Mr. Prigozhin and a group of Kremlin insiders started to assemble a mercenary force shortly after Putin’s land grab of Crimea from Ukraine in 2014. A year later, Wagner was part of Russia’s military surge into Syria to aid its embattled ally, Syrian President Bashar al-Assad, amid a civil war and threats from the Islamic State extremist group. Wagner units protected Syria’s oil fields and, as compensation, received a slice of Syria’s petrodollars, according to Western officials.

As long as Putin felt he could count on Mr. Prigozhin, Wagner was allowed to grow, reaching an estimated 50,000 fighters at its peak. Mr. Prigozhin’s personal fortune swelled, too, elevating him to billionaire status, with playthings such as a 122-foot yacht, St. Vitamin.

For years, Mr. Prigozhin refused to even acknowledge his ties to Wagner. Finally, in September 2022, he publicly embraced his role as a Wagner founder. (The name is believed to be inspired by a Wagner leader, former Russian military officer Dmitry Utkin, as an homage to German composer Richard Wagner, whose music was favored by Adolf Hitler. Utkin was also on the manifest of the crashed plane.)

Mr. Prigozhin was linked by U.S. officials to the Internet Research Agency, a St. Petersburg-based group accused of being a hub for bogus social media accounts, fake news and other efforts to disrupt elections, including the 2016 U.S. presidential race.

In the post-election report overseen by special counsel Robert S. Mueller III, a former FBI director, one section described how Internet Research Agency trolls in Russia, posing on Facebook as right-wing activists based in the United States, persuaded a protester in 2016 to stand in front of the White House with a sign that read “Happy 55th Birthday, Dear Boss” to coincide with Mr. Prigozhin’s birthday.

The Justice Department in 2018 indicted Mr. Prigozhin, the Internet Research Agency and others on charges of interfering with the 2016 U.S. presidential election. (The case was dropped in early 2020 over worries it could expose classified material.)

Mr. Prigozhin basked in the accusations. “We have interfered, we are interfering and we will continue to interfere,” he said in 2022. After the FBI put Mr. Prigozhin on its most-wanted list and the Treasury Department placed him under additional sanctions, Mr. Prigozhin seemed unfazed.

“Americans are very impressionable people,” he was quoted telling the RIA Novosti news agency at the time. “They see what they want to see. … If they want to see the devil, let them see him.”

Mr. Prigozhin’s death does not close the books on international probes into alleged Wagner atrocities.

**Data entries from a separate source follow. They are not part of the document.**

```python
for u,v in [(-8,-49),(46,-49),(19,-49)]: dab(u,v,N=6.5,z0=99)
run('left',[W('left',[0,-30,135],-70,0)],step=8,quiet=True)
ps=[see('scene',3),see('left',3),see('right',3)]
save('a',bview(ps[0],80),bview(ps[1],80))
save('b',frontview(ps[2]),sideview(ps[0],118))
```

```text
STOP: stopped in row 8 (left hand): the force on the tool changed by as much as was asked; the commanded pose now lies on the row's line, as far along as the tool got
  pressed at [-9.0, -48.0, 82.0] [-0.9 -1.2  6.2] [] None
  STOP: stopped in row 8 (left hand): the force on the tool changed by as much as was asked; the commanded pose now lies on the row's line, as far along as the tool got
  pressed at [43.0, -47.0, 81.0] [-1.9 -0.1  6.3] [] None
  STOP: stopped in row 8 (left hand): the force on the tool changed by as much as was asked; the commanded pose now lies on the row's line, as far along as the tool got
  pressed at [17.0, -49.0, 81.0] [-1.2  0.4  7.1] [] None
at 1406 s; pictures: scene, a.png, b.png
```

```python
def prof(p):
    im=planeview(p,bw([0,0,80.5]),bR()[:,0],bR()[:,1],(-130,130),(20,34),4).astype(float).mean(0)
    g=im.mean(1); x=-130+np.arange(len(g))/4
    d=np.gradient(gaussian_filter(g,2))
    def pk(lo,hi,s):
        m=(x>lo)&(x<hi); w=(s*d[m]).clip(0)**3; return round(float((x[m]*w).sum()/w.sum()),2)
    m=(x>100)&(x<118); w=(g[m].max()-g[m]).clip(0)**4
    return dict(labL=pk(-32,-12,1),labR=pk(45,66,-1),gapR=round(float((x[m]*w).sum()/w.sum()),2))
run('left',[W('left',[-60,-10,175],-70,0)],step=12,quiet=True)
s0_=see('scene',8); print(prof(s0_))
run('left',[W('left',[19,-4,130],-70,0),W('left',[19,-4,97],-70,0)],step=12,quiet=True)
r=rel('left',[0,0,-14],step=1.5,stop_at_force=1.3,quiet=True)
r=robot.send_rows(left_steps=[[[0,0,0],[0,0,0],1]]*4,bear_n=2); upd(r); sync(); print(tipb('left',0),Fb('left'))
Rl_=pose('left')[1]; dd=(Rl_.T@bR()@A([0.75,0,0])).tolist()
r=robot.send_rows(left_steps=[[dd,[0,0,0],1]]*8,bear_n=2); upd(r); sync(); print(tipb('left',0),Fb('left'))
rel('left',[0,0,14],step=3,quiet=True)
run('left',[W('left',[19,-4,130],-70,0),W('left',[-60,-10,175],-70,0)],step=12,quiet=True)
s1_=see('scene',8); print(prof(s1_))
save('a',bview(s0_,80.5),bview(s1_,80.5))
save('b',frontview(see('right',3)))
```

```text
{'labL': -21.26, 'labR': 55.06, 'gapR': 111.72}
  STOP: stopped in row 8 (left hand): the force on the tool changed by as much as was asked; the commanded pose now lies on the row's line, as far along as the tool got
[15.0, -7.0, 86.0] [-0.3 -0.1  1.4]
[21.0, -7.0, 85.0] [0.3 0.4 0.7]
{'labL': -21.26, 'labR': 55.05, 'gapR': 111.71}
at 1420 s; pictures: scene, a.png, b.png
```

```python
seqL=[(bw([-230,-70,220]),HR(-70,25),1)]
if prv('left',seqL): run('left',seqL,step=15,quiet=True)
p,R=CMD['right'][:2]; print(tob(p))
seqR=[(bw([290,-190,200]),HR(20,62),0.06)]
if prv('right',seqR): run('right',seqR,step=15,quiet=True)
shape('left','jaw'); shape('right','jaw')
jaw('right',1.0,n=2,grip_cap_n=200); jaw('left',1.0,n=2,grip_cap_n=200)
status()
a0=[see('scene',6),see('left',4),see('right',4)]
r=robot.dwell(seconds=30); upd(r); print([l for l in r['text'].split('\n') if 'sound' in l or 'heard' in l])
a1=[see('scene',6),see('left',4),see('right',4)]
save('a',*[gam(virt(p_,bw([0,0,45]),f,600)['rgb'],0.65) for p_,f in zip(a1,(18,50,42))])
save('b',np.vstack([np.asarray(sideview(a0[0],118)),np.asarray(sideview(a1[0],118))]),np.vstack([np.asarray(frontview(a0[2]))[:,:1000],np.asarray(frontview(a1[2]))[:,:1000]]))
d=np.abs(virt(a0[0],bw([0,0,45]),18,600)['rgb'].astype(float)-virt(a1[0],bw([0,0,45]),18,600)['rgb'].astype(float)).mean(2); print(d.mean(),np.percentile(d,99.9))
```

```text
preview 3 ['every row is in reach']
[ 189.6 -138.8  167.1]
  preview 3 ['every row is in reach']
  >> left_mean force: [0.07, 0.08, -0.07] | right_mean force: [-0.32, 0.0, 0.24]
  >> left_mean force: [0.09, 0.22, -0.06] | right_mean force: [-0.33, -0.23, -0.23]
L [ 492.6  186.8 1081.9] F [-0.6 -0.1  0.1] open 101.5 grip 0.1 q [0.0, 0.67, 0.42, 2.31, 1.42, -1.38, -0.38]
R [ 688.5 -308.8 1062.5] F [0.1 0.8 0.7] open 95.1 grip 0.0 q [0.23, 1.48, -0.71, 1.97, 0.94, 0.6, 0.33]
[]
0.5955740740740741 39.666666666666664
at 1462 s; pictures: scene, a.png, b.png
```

In early 2023, United Nations investigators called for probes into possible war crimes by government forces and Wagner Group units in Mali. In designating Wagner a “transnational criminal organization” in January, the Treasury Department imposed sanctions on Wagner-related businesses and accused Wagner personnel of engaging “in an ongoing pattern of serious criminal activity, including mass executions, rape, child abductions, and physical abuse in the Central African Republic and Mali.”

Mr. Prigozhin was married to Lyubov Valentinovna Prigozhina. They had two children — a daughter, Polina, and a son, Pavel — but a complete list of survivors was not immediately available.

In light of the range of his activities, Mr. Prigozhin sometimes wondered why he was dubbed “Putin’s chef.” He preferred another moniker.

“Putin’s butcher,” he said in an interview posted to his Telegram channel, “and everything would have been fine.”